В оковах Сталинграда (СИ)
Стефану разворотило половину лица.
Он встретил меня с этой жуткой, ничем не заклеенной, никак ни скрытой раной. По дикой прихоти природы кровь остановилась, кости срослись, и теперь у Стефана лицо напоминало полумесяц из детского спектакля.
— Я одним глазом вижу лучше, чем ты обоими и задницей в придачу, засранец, — ефрейтор облапил меня так, что чуть не раздавил ребра.
Я выбирался из окружения неделю. За то время, что меня не было, фронт выдавил нас к самой реке.
— Кто? — из меня только достали пулю, на длинные предложения я был неспособен.

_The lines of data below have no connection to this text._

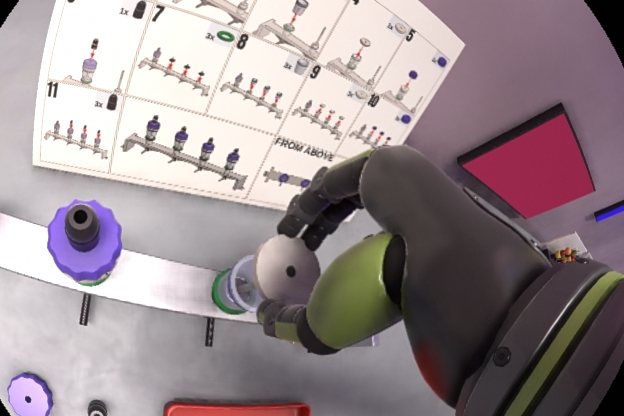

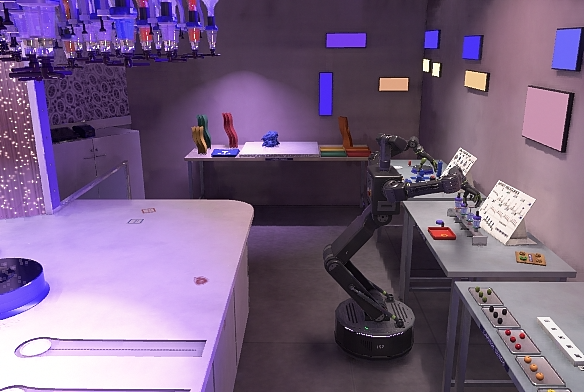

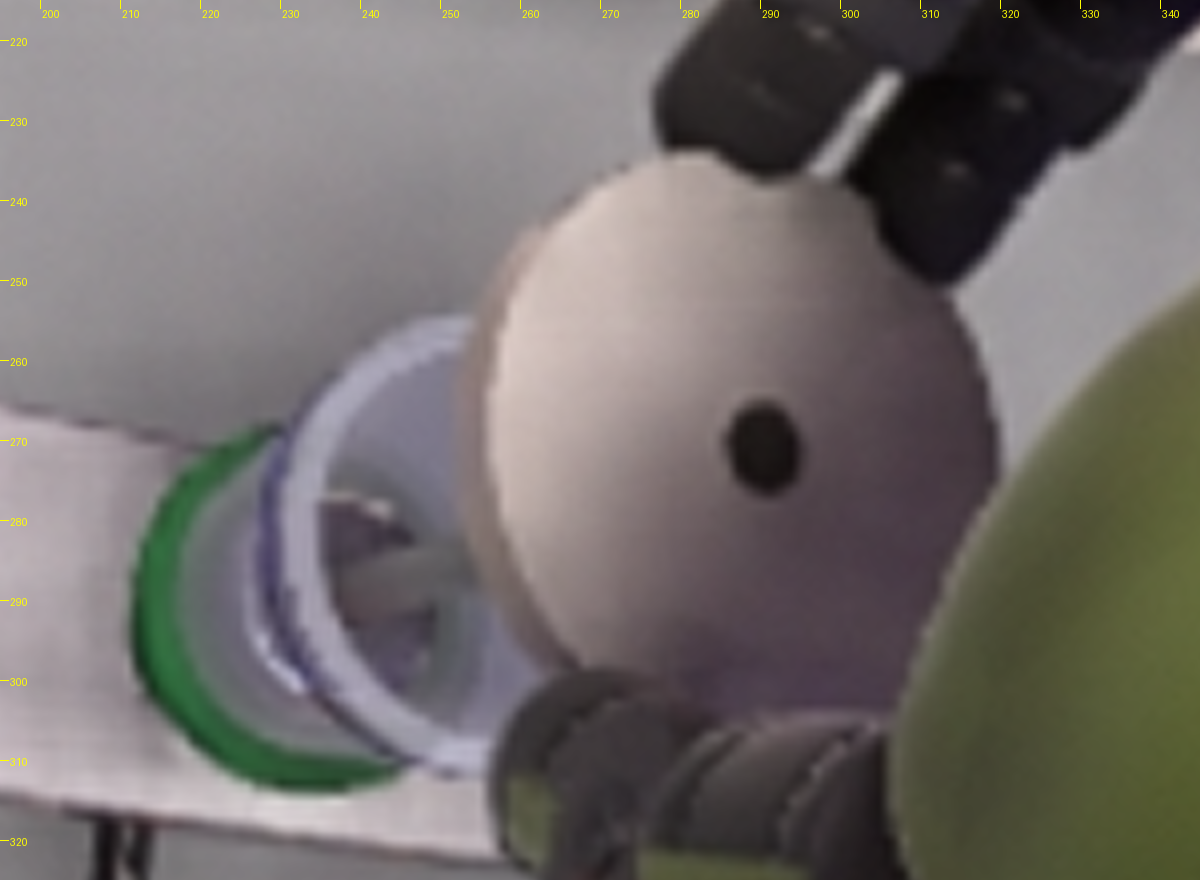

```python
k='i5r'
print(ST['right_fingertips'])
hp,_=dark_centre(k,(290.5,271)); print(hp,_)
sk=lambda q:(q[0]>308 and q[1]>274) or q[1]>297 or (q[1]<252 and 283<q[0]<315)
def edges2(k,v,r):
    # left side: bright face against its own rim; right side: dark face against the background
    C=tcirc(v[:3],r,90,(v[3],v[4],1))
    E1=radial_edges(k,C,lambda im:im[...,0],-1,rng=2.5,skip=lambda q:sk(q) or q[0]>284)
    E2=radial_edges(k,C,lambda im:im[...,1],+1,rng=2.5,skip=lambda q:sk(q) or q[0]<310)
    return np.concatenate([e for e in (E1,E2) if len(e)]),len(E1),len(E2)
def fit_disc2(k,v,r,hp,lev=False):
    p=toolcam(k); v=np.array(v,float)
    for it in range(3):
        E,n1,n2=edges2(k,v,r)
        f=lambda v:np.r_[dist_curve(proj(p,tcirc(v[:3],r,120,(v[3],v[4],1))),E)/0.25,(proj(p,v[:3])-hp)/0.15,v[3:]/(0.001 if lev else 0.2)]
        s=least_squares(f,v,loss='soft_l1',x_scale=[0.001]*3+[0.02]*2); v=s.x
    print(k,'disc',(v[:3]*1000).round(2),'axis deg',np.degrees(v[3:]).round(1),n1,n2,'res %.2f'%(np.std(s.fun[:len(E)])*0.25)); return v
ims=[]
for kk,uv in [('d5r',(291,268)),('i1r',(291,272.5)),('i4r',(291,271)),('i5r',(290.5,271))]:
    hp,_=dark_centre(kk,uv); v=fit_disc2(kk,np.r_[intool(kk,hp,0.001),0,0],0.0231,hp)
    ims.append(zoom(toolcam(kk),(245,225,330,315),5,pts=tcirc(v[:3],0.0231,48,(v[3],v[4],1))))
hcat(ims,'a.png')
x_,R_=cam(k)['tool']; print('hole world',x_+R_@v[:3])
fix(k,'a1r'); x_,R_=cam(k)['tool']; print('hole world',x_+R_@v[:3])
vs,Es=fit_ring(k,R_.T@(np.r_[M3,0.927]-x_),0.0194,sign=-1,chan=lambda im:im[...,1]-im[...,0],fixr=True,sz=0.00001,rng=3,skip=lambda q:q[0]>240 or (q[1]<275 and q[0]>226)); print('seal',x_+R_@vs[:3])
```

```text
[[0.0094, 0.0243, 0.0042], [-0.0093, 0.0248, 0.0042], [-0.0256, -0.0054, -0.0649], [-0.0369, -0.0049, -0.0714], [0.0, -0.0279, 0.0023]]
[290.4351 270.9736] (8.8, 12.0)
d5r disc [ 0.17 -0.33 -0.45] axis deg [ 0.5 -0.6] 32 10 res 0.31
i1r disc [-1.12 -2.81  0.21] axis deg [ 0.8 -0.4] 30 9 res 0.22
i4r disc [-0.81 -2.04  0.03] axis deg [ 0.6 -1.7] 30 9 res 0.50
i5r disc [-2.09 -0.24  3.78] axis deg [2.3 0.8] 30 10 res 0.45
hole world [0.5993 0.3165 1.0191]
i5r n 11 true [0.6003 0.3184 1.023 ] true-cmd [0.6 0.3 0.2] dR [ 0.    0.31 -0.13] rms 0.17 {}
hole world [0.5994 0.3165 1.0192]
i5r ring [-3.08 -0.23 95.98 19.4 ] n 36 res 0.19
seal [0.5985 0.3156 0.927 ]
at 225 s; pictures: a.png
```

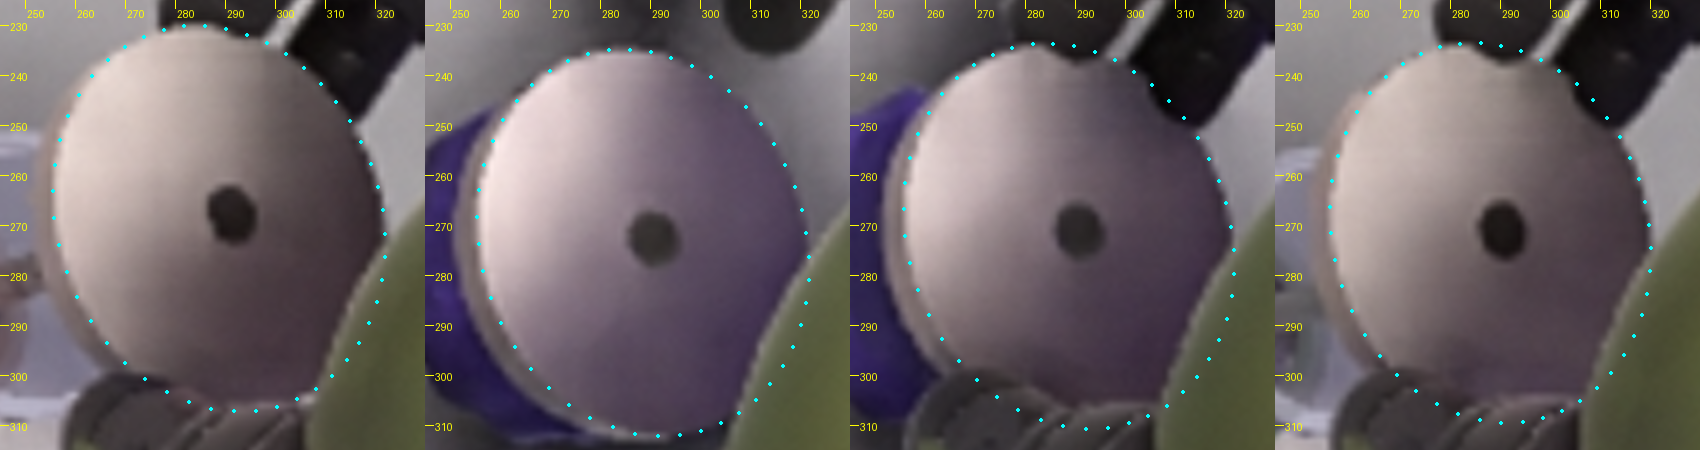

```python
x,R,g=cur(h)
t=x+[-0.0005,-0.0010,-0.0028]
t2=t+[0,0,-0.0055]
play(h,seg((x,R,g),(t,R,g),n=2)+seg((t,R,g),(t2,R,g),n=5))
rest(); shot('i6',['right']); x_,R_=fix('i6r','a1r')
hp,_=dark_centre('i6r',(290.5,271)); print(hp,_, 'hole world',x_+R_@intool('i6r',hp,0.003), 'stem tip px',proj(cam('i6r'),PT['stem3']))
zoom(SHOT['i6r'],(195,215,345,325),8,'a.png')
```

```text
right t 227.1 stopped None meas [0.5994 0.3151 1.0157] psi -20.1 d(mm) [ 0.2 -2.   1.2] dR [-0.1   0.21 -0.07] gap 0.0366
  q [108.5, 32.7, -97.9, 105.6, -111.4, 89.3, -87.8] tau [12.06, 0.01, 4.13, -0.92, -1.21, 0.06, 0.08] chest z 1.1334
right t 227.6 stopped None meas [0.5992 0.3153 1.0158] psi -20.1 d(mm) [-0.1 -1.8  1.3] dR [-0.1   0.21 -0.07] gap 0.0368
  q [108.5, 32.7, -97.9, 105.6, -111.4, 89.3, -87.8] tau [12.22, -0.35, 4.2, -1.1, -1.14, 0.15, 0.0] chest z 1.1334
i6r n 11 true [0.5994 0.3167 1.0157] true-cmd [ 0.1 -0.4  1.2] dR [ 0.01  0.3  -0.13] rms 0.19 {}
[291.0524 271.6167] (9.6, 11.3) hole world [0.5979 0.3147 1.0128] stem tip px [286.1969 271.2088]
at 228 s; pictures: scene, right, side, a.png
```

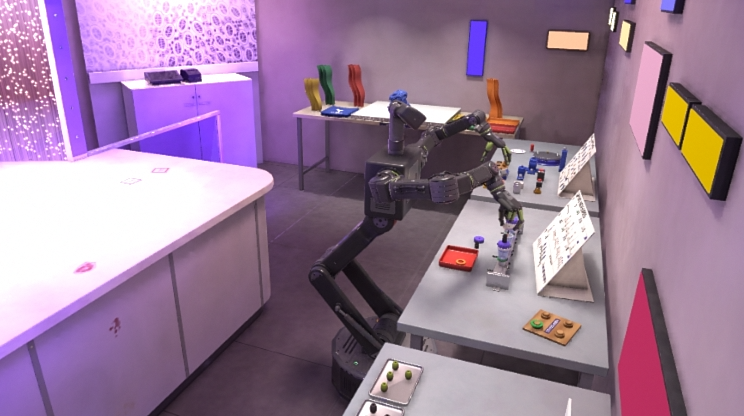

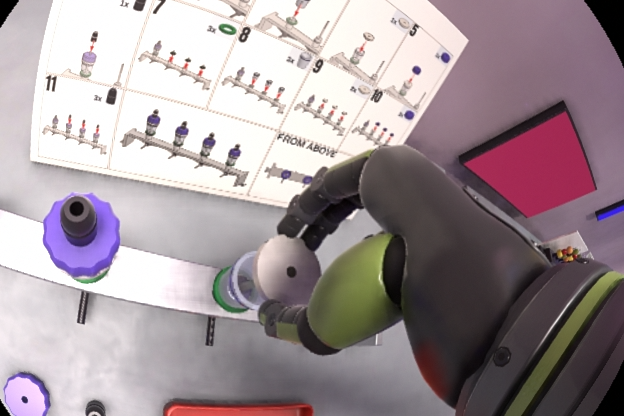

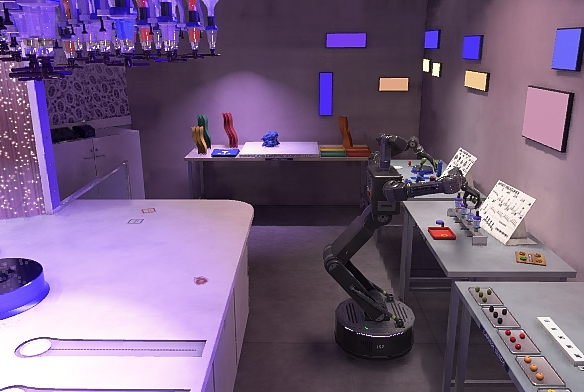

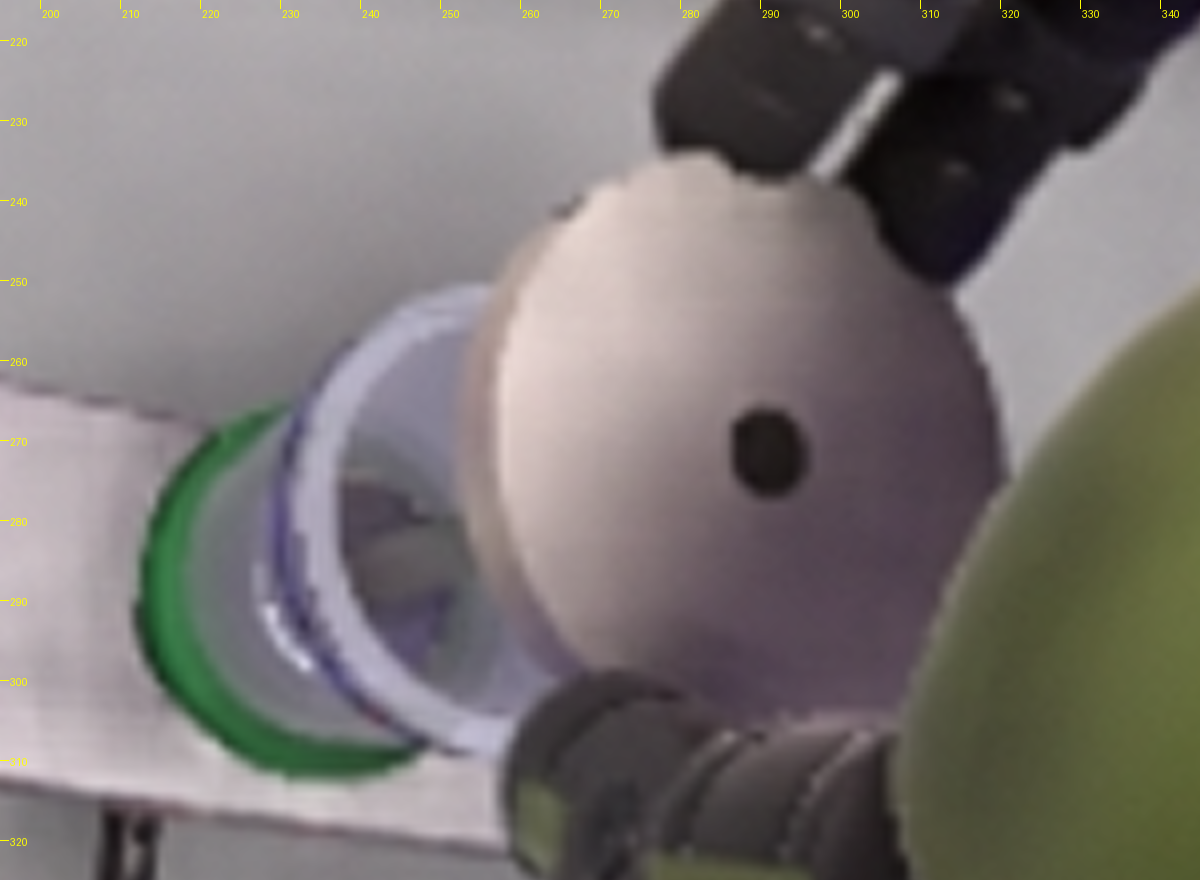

— Только мы с Отто, — я не спрашивал, как им удалось спастись. Какая разница? Ivan забрали моих друзей, но я жив.
— Отто?
— Он плох, — Стефан неопределенно помахал рукой. — Пусть спит.
— А я?
— А ты как раз вовремя, — посерьезнел Стефан, — мы идем в наступление.
— Не домой? — не думал, что мои глаза способны слезиться.
— Не домой.
Мы устроили пир: жрали консервы, рубили банкам головы ножом Стефана, стоило нам коснуться жирной, сочащейся потом ветчины, как она засыхала, мумифицировалась, жадничая отдать хотя бы каплю воды, крошили деревянный хлеб, ломали гипсовые яблоки, обильно перчили пергаментные капустные листы и запивали это крепчайшим, будто сироп, шнапсом, пьянея до одури, до дикого, разрывающего вены, пульса. Завтра нас ждал каменный стул. Крики над туалетными ямами. Сегодня мы славили жизнь, как умели.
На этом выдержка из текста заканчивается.